La prémisse n’est pas compliquée. Un Dieu soudainement vengeur a décidé d’en finir avec l’humanité. Il cause des catastrophes diverses et dépêche ses anges pour terminer la besogne. Les détails de ce plan restent flous, d’autant plus que l’action est circonscrite à un petit café au milieu du désert dans le sud-ouest des états-Unis. C’est là qu’une jeune femme enceinte se retrouve au milieu d’un combat entre un ange renégat venu sauvegarder l’humanité en protégeant l’enfant qu’elle porte, et les serviteurs de Dieu qui veulent le contraire.
Tout cela se révèle rapidement n’être qu’un prétexte pour enfermer une douzaine de personnages dans un café avec des armes automatiques, prêts à se défendre contre des hordes de monstres que l’on pourrait tout aussi bien appeler zombis. Entre Paul Bettany en ange protecteur et Dennis Quaid comme propriétaire endurci dudit café assiégé, il est impossible de prendre au sérieux une seule seconde de Legion, ce qui nous épargne la nécessité de réfléchir sur l’omnipotence de Dieu, ou bien de sa capacité à mener ses objectifs à l’aide de plans aussi invraisemblables.
Il n’est pas déplaisant de constater que le film passe un peu plus de temps que l’on pourrait espérer à introduire ses personnages et leur permettre de respirer. Entre l’affrontement avec une mémé aux crocs acérés qui rampe au plafond, ou celui avec un vendeur de crème glacé transformé en mutant aux longs membres, ils auront besoin de tout le temps et toute l’artillerie lourde à leur disposition. La trop longue finale comporte un combat entre deux anges, dont un doté d’authentiques ailes de tôle acérée.
Legion n’est pas un bon film, mais on retrouve dans cette production de série B un peu plus de matériel amusant à se mettre sous la dent que d’habitude. Le dérapage de la mythologie chrétienne fait sourire par son côté iconoclaste et lorsque l’intrigue menace de s’écrouler sous le poids des invraisemblances, il y a toujours quelque chose pour nous rappeler que tout cela est profondément ridicule et, de par le fait même, ne mérite pas d’être examiné de trop près. Contrairement à The Book of Eli, tellement sérieux qu’il finit par craquer sous le poids de ses propres absurdités, Legion garde un sourire en coin et sait se fait pardonner. [CS]
The Lovely Bones
On pourrait s’attendre à ce qu’un film narré par une jeune adolescente assassinée et présentant de nombreuses scènes de sa vie au purgatoire appartienne au genre fantastique, et donc mérite d’être mentionné dans les pages de Solaris. Or s’il est vrai que The Lovely Bones utilise certains outils du fantastique et du polar, l’enjeu dramatique est résolument mainstream.
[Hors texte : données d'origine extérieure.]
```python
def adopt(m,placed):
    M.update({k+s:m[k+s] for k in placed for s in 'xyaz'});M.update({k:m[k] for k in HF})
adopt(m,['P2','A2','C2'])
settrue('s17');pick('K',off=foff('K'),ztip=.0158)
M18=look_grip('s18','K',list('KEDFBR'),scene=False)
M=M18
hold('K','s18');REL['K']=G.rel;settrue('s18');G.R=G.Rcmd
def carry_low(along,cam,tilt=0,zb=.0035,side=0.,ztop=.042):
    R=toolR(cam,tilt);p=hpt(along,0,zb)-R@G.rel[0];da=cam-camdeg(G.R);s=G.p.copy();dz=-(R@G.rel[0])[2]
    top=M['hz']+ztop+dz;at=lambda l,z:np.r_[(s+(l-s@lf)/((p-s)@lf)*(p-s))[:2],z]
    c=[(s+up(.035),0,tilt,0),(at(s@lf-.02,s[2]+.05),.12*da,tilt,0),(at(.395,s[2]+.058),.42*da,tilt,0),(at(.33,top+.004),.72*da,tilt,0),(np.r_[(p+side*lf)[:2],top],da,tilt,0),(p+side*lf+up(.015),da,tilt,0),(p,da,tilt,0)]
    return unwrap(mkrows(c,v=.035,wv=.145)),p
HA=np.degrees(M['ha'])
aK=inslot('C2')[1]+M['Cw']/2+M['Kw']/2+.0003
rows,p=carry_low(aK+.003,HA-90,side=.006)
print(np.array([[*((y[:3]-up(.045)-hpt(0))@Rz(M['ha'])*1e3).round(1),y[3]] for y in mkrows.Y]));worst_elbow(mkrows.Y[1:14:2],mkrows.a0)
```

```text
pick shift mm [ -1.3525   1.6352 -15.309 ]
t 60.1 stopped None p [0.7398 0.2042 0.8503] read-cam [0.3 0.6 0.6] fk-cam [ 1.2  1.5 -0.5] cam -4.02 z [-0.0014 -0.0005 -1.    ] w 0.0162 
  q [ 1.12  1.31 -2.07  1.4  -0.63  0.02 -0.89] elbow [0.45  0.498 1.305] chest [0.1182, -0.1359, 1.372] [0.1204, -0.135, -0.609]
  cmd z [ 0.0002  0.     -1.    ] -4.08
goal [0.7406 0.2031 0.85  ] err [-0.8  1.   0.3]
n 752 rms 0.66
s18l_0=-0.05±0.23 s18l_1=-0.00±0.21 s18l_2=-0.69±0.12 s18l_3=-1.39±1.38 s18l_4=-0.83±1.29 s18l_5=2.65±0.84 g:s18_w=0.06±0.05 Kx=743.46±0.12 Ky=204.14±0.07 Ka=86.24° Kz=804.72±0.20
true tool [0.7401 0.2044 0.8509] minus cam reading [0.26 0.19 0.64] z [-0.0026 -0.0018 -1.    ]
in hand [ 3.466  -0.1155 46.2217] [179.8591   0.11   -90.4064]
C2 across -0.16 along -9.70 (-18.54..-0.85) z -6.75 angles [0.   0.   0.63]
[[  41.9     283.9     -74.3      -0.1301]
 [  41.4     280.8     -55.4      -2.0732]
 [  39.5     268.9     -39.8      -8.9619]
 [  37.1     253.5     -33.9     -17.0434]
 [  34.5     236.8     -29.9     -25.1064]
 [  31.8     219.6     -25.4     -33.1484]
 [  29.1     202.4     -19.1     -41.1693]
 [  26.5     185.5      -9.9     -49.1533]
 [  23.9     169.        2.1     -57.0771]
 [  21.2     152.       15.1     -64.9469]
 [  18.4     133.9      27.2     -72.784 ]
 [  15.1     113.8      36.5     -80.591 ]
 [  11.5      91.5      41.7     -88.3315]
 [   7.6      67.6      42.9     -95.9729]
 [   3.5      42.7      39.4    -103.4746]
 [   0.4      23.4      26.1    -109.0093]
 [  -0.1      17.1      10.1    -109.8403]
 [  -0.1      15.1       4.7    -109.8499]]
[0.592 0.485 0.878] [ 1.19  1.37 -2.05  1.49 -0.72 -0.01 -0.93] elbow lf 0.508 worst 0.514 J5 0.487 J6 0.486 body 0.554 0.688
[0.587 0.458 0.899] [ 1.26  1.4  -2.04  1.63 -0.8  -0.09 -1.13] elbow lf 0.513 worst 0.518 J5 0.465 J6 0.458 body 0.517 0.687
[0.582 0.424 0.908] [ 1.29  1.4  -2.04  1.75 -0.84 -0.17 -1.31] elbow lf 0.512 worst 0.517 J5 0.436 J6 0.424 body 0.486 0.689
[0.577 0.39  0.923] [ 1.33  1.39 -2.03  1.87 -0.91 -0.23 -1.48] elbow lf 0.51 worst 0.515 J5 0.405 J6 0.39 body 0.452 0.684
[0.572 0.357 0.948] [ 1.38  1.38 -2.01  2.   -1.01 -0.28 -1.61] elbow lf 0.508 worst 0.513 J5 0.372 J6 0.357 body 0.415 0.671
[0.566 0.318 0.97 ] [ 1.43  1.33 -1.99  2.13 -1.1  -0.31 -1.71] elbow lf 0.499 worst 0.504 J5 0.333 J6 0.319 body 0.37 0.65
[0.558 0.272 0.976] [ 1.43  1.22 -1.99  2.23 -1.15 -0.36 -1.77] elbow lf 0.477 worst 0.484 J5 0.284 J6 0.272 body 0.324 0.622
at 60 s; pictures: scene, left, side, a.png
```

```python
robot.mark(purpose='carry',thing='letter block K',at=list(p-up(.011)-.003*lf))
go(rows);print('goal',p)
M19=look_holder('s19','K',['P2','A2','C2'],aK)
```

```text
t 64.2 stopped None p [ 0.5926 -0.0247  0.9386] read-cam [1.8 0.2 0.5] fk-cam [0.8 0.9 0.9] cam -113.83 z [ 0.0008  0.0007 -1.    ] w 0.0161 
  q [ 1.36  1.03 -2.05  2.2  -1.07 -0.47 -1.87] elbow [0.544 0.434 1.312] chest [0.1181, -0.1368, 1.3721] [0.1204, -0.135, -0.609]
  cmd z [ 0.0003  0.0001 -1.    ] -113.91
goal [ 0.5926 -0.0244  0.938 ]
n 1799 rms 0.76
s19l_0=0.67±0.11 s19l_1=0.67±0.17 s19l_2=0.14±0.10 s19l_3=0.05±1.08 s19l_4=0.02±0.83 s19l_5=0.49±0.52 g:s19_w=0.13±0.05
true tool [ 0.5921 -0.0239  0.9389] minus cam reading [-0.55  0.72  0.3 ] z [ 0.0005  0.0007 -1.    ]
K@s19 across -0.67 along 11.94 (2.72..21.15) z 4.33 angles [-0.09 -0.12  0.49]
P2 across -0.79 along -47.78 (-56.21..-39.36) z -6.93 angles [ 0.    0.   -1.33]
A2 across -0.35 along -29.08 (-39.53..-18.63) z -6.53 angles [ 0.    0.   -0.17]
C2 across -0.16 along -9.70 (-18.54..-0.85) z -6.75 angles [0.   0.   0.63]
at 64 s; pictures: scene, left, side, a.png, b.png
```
Le roman du même titre d’Alice Sebold avait fait fureur lors de sa parution en 2002. Il raconte les conséquences du meurtre de Suzie Salmon par un pédophile tueur en série: conséquences sur la famille et les amis de la victime, mais aussi sur toute la communauté. Il est narré par la jeune victime elle-même, qui bénéficie d’un point de vue omniscient facilité par sa présence dans un purgatoire de sa propre création. Elle parle directement au lecteur en expliquant l’enquête policière, les troubles familiaux et l’oubli inévitable des gens affectés par sa disparition. Mais alors que progresse l’enquête et que Suzie tente de communiquer avec le monde des vivants, l’intérêt d’Alice Sebold s’éloigne du meurtrier pour s’intéresser aux conséquences du crime, sur la façon dont tous ont été affectés et sur les moyens qu’ils prennent pour accepter ce qui s’est passé.
Pour les amateurs de polar, quelle déception! Le crime n’est pas entièrement résolu, le criminel court toujours, les enquêtes de la famille et des policiers ne mènent à rien de concret.
Pour les amateurs de fantastique, quelle déception! Suzie ne revient pas à la vie, ne révèle pas l’identité de son tueur à sa sœur, ne peut réconforter son père paralysé par le deuil.
Et pourtant, Sebold réussit son pari: le livre est profondément satisfaisant d’une tout autre manière, discutant de manière éloquente et subtile des mécanismes par lesquels les gens peuvent apprendre à accepter même les pires cauchemars.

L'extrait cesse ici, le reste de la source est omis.